The big question of ethics that will arise, is "Is is okay to make money off information about people that I glean from mining my data?"

Several far-fetched but not so far-fetched scenarios come to mind. I am reminded of the data mining done by Target Stores when they deduced that a 15 year old girl was pregnant by her purchases of face cream combined with a certain brand of vitamins.  Suppose that I was a data miner for a drug store chain, and I could find a strong correlation between a person buying certain antacids and a few months later being diagnosed with an ulcer requiring expensive stomach surgery. A health insurance company would be highly interested in knowing that. Should we sell the information on people that we discover? It would be an incredibly lucrative revenue stream.

Ethics was never a question in the good old days of business. McDonald's grew their fast food empire by putting toys into their Happy Meals and creating an obese America by targeting and hooking the children. One nutritionist noted that Chicken McNuggets in a Happy Meal were nutritionally worse than deep-fried cake. At the time, it was seen as a slick marketing move.

Data mining is in the same stage that McDonalds was fifty years ago. It is a solution looking for a problem to monetize. So it is like the Wild West until legislators, sober second-thought minds and ethicists added some groundwork rules to the field of endeavor. I personally know of a data miner who set up in a Caribbean jurisdiction that has little to no privacy laws. Big companies ship him their data complete with personal information, and he ships back everything bit of intelligence that he finds. His revenues are out of this world. It is almost the ethical equivalent of having consumer products made in the Third World by child labor. I can see the days, where data becomes a commodity that is bought, sold and traded. There will be export laws on data -- especially data with personal identification information in it.

But there are ethical questions closer to home. Suppose that my employer expects me to mine data, and I discover an untapped revenue stream that is extremely easy to exploit.

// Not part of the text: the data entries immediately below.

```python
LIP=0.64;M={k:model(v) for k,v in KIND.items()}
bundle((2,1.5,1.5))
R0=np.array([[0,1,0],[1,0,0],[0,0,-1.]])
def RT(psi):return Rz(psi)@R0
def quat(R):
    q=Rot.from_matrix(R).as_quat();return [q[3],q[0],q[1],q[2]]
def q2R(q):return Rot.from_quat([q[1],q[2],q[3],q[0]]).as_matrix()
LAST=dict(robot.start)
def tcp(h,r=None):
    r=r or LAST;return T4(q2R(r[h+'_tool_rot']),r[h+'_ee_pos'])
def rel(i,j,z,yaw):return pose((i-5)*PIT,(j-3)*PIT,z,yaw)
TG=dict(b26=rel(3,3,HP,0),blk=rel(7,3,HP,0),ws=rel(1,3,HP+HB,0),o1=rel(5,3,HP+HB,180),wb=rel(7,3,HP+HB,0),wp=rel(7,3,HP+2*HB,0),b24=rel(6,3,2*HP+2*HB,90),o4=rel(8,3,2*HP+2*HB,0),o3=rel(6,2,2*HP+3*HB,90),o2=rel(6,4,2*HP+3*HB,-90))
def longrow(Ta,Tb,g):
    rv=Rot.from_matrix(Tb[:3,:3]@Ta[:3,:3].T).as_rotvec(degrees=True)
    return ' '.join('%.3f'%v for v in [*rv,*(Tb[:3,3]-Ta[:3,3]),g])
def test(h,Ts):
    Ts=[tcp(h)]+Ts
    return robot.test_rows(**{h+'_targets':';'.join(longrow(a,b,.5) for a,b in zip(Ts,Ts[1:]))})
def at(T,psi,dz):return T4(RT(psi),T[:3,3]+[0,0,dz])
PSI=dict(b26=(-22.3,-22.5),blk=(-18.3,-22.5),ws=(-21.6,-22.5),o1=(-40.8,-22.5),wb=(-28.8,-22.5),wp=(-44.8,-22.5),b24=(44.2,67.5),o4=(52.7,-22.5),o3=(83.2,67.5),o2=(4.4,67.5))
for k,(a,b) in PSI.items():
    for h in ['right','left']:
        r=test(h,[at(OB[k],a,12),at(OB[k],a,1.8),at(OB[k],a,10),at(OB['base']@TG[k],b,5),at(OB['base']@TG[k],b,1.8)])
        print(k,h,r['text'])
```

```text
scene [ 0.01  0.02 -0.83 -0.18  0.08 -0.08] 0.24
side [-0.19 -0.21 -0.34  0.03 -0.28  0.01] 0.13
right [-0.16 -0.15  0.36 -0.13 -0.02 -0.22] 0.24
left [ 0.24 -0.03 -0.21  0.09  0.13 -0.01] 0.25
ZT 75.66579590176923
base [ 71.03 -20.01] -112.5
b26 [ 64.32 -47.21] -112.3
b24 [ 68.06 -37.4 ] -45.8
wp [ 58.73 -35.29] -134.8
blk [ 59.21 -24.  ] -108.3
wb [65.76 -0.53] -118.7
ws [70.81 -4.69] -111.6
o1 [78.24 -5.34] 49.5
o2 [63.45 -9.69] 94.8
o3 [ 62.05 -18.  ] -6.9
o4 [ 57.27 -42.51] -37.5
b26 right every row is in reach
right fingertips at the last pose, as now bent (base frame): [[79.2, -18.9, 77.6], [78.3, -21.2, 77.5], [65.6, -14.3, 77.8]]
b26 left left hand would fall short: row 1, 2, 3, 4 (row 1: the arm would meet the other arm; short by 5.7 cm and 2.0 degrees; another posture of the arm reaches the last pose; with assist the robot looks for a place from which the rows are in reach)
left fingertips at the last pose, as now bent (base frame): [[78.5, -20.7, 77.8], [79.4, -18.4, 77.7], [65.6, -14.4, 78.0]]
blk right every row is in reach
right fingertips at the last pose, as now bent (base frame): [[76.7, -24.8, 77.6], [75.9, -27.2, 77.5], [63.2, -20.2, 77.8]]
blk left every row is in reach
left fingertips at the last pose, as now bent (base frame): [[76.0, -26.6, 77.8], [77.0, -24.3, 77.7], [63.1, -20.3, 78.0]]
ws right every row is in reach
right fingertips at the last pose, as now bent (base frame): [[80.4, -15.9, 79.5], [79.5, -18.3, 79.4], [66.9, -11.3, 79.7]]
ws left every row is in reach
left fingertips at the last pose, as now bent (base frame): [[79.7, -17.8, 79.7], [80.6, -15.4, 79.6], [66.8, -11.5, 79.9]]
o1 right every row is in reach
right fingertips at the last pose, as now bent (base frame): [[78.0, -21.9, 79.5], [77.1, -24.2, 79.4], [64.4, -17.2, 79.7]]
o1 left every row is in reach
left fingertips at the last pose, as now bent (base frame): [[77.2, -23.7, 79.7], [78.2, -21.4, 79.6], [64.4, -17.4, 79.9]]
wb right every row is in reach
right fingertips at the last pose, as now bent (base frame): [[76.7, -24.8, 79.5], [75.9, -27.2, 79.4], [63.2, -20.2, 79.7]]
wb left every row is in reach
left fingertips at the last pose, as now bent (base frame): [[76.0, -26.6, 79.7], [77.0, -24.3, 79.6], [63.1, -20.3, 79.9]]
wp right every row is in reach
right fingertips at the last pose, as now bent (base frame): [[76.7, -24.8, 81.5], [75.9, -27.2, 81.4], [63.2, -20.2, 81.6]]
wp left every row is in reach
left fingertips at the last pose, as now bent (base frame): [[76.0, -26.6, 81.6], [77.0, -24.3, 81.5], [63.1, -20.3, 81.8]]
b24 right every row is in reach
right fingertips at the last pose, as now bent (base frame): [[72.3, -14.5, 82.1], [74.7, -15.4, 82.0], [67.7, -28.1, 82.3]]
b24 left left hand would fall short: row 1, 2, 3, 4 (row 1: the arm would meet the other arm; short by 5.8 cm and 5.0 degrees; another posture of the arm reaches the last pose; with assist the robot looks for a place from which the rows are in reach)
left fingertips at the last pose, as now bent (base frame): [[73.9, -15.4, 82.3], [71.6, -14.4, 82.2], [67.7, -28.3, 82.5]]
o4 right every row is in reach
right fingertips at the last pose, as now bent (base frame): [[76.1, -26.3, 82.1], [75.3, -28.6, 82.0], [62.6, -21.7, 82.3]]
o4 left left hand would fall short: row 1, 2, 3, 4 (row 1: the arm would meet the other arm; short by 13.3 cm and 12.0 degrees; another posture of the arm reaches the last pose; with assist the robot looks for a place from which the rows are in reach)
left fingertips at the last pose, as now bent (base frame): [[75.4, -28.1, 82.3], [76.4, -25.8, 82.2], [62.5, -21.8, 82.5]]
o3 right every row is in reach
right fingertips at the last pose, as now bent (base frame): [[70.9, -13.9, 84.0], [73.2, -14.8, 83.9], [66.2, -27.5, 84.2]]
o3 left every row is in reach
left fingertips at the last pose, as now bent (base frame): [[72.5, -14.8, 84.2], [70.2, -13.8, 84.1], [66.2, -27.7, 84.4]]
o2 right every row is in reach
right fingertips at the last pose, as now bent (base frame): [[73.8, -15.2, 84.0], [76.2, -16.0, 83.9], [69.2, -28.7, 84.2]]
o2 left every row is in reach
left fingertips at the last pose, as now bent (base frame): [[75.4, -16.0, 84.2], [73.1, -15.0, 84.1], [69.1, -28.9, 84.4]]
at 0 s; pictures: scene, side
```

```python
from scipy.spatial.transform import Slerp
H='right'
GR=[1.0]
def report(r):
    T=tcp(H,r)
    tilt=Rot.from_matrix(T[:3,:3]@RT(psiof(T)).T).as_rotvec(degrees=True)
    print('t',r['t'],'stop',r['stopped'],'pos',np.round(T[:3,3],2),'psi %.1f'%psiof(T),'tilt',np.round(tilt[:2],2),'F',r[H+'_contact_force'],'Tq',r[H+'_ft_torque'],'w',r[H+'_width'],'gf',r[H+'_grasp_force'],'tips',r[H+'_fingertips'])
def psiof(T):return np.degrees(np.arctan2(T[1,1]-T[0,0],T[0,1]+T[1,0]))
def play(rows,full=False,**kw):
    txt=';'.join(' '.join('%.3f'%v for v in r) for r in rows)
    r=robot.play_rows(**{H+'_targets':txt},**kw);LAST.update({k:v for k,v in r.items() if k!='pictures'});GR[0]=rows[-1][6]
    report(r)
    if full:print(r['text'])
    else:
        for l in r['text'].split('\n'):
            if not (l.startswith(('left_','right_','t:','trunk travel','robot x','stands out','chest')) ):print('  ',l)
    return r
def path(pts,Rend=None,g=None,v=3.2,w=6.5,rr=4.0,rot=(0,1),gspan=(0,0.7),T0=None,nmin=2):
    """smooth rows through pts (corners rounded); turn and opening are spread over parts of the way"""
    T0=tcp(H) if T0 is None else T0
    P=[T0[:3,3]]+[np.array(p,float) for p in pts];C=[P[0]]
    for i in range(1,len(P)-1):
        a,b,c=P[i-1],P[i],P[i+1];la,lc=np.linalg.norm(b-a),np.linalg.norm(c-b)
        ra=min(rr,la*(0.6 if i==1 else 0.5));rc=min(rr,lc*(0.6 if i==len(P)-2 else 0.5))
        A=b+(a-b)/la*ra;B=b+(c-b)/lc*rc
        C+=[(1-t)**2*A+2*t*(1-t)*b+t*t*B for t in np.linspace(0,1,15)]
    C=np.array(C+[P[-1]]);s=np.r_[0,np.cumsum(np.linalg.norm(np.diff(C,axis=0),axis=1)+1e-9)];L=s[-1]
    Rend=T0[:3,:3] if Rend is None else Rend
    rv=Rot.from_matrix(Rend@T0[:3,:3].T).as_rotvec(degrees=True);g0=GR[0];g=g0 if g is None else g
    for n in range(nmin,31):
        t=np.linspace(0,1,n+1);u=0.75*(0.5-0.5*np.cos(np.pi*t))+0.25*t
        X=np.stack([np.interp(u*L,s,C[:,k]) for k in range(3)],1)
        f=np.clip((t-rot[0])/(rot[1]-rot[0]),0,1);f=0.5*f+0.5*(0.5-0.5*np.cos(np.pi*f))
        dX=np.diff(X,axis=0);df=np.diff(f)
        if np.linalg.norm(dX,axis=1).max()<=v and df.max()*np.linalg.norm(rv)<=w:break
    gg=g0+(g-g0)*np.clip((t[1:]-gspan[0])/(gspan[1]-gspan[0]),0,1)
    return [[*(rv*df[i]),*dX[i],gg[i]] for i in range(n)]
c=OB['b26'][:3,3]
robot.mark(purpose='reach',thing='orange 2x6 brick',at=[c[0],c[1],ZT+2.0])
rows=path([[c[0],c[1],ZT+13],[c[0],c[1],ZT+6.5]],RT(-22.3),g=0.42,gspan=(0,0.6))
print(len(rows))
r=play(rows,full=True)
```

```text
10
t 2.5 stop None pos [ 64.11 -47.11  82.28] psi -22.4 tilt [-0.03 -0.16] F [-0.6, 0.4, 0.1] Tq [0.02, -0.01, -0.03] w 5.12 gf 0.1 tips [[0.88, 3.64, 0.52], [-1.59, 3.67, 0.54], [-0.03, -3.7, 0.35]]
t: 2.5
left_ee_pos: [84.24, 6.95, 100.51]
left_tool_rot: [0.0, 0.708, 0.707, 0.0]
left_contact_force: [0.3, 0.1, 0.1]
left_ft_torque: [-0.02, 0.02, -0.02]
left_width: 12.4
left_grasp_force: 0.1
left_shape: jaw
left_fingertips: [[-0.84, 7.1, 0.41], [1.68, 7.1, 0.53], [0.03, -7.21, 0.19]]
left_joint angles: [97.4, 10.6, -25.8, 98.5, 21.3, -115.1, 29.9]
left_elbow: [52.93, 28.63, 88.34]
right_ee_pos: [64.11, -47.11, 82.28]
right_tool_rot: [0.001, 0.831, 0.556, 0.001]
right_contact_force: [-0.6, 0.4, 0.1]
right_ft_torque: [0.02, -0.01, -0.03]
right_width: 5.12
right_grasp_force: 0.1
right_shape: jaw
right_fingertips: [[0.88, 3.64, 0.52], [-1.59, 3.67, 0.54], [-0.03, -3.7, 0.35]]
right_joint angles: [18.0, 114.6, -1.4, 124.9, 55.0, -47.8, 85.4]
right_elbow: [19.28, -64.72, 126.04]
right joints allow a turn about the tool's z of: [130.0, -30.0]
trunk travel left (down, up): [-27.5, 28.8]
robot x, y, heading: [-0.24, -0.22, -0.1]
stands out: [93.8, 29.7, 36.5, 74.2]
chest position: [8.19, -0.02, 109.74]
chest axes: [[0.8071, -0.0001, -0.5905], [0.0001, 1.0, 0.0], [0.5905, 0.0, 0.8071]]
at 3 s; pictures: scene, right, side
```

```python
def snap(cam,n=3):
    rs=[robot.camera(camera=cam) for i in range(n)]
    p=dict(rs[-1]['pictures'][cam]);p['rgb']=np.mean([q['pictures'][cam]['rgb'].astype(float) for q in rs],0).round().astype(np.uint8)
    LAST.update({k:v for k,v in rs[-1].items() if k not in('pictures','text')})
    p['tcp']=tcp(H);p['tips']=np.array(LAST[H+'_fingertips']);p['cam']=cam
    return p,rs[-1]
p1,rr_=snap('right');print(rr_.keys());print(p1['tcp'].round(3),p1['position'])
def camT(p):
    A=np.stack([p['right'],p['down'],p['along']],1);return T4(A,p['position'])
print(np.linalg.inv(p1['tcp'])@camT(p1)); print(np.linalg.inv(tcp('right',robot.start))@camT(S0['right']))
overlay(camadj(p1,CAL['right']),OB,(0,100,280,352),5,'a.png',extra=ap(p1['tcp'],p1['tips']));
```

Do I tell my employer, or give my notice and create a start-up to exploit that situation? What is the ethical course of action?

We have a long way to go with with applying ethics to data mining. Ethics is a lot like beauty -- it is in the eye of the beholder. I am reminded of a story that a shopkeeper told regarding ethics. He said "I was closing the store and a customer came in at the last minute and made a large purchase with a hundred dollar bill. After he had left and I closed the shop, as I was counting the money, I noticed that there was actually another hundred dollar bill stuck to the bill that the last customer had tendered. Immediately a question of ethics arose. I was wondering if I had to tell my business partner or not."

And that perfectly explains why we need some ethical boundaries in data mining.